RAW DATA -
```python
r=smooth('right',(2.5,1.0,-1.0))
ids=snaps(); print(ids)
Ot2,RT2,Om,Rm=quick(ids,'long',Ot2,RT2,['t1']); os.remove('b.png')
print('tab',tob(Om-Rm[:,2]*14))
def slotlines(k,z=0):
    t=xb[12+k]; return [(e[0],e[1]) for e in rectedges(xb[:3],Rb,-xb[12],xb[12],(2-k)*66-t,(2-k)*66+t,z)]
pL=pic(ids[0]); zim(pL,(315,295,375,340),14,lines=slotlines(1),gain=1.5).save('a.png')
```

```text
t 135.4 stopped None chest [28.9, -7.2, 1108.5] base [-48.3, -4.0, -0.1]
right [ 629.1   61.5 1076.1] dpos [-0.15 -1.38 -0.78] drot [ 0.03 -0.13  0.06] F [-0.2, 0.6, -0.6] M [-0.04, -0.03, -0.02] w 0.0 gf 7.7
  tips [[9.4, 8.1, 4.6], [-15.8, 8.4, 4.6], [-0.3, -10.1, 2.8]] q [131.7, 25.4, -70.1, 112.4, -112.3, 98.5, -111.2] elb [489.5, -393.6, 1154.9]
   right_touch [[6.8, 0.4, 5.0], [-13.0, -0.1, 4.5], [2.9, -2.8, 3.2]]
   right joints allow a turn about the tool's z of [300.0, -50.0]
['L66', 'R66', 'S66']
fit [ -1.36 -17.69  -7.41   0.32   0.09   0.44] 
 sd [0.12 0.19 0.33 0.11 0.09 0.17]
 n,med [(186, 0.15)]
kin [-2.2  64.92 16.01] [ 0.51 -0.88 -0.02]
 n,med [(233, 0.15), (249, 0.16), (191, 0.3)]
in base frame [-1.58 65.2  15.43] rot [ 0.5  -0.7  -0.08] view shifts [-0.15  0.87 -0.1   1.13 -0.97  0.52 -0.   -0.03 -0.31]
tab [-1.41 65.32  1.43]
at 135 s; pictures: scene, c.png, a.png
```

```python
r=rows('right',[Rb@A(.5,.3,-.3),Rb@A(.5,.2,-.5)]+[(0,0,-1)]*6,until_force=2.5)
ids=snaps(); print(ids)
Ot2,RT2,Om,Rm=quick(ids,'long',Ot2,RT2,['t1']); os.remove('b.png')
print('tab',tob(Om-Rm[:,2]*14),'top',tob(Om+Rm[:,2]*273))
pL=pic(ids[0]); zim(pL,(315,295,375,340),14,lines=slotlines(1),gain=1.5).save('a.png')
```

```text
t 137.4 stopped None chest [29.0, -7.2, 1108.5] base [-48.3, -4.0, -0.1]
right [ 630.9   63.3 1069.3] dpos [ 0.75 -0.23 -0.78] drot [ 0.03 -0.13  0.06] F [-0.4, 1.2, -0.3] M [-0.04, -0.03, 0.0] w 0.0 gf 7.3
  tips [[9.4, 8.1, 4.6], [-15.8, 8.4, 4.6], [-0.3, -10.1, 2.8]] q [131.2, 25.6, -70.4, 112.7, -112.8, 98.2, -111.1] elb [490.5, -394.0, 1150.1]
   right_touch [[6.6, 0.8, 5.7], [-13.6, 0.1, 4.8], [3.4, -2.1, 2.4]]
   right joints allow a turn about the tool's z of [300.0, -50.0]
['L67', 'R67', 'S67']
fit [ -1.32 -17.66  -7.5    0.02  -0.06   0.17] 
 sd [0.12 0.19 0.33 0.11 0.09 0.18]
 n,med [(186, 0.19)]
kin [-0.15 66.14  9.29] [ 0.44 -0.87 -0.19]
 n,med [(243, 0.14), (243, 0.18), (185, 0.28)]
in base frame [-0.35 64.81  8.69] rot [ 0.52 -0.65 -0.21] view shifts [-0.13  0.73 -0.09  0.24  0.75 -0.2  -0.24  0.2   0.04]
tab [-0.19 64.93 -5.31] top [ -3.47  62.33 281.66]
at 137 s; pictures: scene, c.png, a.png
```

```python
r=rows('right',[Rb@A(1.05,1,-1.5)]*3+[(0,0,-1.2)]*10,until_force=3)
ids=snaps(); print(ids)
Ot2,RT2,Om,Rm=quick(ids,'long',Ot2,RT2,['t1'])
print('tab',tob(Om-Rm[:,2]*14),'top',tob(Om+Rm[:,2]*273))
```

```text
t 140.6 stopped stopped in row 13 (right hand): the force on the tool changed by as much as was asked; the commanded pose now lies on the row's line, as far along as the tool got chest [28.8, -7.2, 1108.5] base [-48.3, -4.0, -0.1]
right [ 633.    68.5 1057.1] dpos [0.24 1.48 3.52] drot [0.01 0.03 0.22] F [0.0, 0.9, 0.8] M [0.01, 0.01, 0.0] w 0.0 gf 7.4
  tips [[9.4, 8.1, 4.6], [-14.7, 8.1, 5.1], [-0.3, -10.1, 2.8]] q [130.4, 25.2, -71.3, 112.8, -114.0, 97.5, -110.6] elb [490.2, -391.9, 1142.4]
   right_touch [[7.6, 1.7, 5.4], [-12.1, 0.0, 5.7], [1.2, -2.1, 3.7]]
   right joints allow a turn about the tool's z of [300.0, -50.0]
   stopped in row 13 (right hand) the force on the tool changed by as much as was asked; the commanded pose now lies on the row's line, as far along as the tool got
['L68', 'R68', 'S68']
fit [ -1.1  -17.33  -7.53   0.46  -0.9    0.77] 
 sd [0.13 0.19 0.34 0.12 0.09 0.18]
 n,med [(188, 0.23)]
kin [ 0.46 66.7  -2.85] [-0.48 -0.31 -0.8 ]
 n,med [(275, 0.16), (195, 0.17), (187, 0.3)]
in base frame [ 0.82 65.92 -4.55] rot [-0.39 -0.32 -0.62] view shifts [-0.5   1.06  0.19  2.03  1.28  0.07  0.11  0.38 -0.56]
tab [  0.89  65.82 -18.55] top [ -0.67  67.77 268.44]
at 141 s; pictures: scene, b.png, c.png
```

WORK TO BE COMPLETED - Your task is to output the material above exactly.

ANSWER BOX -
```python
r=smooth('right',(2.5,1.0,-1.0))
ids=snaps(); print(ids)
Ot2,RT2,Om,Rm=quick(ids,'long',Ot2,RT2,['t1']); os.remove('b.png')
print('tab',tob(Om-Rm[:,2]*14))
def slotlines(k,z=0):
    t=xb[12+k]; return [(e[0],e[1]) for e in rectedges(xb[:3],Rb,-xb[12],xb[12],(2-k)*66-t,(2-k)*66+t,z)]
pL=pic(ids[0]); zim(pL,(315,295,375,340),14,lines=slotlines(1),gain=1.5).save('a.png')
```

```text
t 135.4 stopped None chest [28.9, -7.2, 1108.5] base [-48.3, -4.0, -0.1]
right [ 629.1   61.5 1076.1] dpos [-0.15 -1.38 -0.78] drot [ 0.03 -0.13  0.06] F [-0.2, 0.6, -0.6] M [-0.04, -0.03, -0.02] w 0.0 gf 7.7
  tips [[9.4, 8.1, 4.6], [-15.8, 8.4, 4.6], [-0.3, -10.1, 2.8]] q [131.7, 25.4, -70.1, 112.4, -112.3, 98.5, -111.2] elb [489.5, -393.6, 1154.9]
   right_touch [[6.8, 0.4, 5.0], [-13.0, -0.1, 4.5], [2.9, -2.8, 3.2]]
   right joints allow a turn about the tool's z of [300.0, -50.0]
['L66', 'R66', 'S66']
fit [ -1.36 -17.69  -7.41   0.32   0.09   0.44] 
 sd [0.12 0.19 0.33 0.11 0.09 0.17]
 n,med [(186, 0.15)]
kin [-2.2  64.92 16.01] [ 0.51 -0.88 -0.02]
 n,med [(233, 0.15), (249, 0.16), (191, 0.3)]
in base frame [-1.58 65.2  15.43] rot [ 0.5  -0.7  -0.08] view shifts [-0.15  0.87 -0.1   1.13 -0.97  0.52 -0.   -0.03 -0.31]
tab [-1.41 65.32  1.43]
at 135 s; pictures: scene, c.png, a.png
```

```python
r=rows('right',[Rb@A(.5,.3,-.3),Rb@A(.5,.2,-.5)]+[(0,0,-1)]*6,until_force=2.5)
ids=snaps(); print(ids)
Ot2,RT2,Om,Rm=quick(ids,'long',Ot2,RT2,['t1']); os.remove('b.png')
print('tab',tob(Om-Rm[:,2]*14),'top',tob(Om+Rm[:,2]*273))
pL=pic(ids[0]); zim(pL,(315,295,375,340),14,lines=slotlines(1),gain=1.5).save('a.png')
```

```text
t 137.4 stopped None chest [29.0, -7.2, 1108.5] base [-48.3, -4.0, -0.1]
right [ 630.9   63.3 1069.3] dpos [ 0.75 -0.23 -0.78] drot [ 0.03 -0.13  0.06] F [-0.4, 1.2, -0.3] M [-0.04, -0.03, 0.0] w 0.0 gf 7.3
  tips [[9.4, 8.1, 4.6], [-15.8, 8.4, 4.6], [-0.3, -10.1, 2.8]] q [131.2, 25.6, -70.4, 112.7, -112.8, 98.2, -111.1] elb [490.5, -394.0, 1150.1]
   right_touch [[6.6, 0.8, 5.7], [-13.6, 0.1, 4.8], [3.4, -2.1, 2.4]]
   right joints allow a turn about the tool's z of [300.0, -50.0]
['L67', 'R67', 'S67']
fit [ -1.32 -17.66  -7.5    0.02  -0.06   0.17] 
 sd [0.12 0.19 0.33 0.11 0.09 0.18]
 n,med [(186, 0.19)]
kin [-0.15 66.14  9.29] [ 0.44 -0.87 -0.19]
 n,med [(243, 0.14), (243, 0.18), (185, 0.28)]
in base frame [-0.35 64.81  8.69] rot [ 0.52 -0.65 -0.21] view shifts [-0.13  0.73 -0.09  0.24  0.75 -0.2  -0.24  0.2   0.04]
tab [-0.19 64.93 -5.31] top [ -3.47  62.33 281.66]
at 137 s; pictures: scene, c.png, a.png
```

```python
r=rows('right',[Rb@A(1.05,1,-1.5)]*3+[(0,0,-1.2)]*10,until_force=3)
ids=snaps(); print(ids)
Ot2,RT2,Om,Rm=quick(ids,'long',Ot2,RT2,['t1'])
print('tab',tob(Om-Rm[:,2]*14),'top',tob(Om+Rm[:,2]*273))
```

```text
t 140.6 stopped stopped in row 13 (right hand): the force on the tool changed by as much as was asked; the commanded pose now lies on the row's line, as far along as the tool got chest [28.8, -7.2, 1108.5] base [-48.3, -4.0, -0.1]
right [ 633.    68.5 1057.1] dpos [0.24 1.48 3.52] drot [0.01 0.03 0.22] F [0.0, 0.9, 0.8] M [0.01, 0.01, 0.0] w 0.0 gf 7.4
  tips [[9.4, 8.1, 4.6], [-14.7, 8.1, 5.1], [-0.3, -10.1, 2.8]] q [130.4, 25.2, -71.3, 112.8, -114.0, 97.5, -110.6] elb [490.2, -391.9, 1142.4]
   right_touch [[7.6, 1.7, 5.4], [-12.1, 0.0, 5.7], [1.2, -2.1, 3.7]]
   right joints allow a turn about the tool's z of [300.0, -50.0]
   stopped in row 13 (right hand) the force on the tool changed by as much as was asked; the commanded pose now lies on the row's line, as far along as the tool got
['L68', 'R68', 'S68']
fit [ -1.1  -17.33  -7.53   0.46  -0.9    0.77] 
 sd [0.13 0.19 0.34 0.12 0.09 0.18]
 n,med [(188, 0.23)]
kin [ 0.46 66.7  -2.85] [-0.48 -0.31 -0.8 ]
 n,med [(275, 0.16), (195, 0.17), (187, 0.3)]
in base frame [ 0.82 65.92 -4.55] rot [-0.39 -0.32 -0.62] view shifts [-0.5   1.06  0.19  2.03  1.28  0.07  0.11  0.38 -0.56]
tab [  0.89  65.82 -18.55] top [ -0.67  67.77 268.44]
at 141 s; pictures: scene, b.png, c.png
```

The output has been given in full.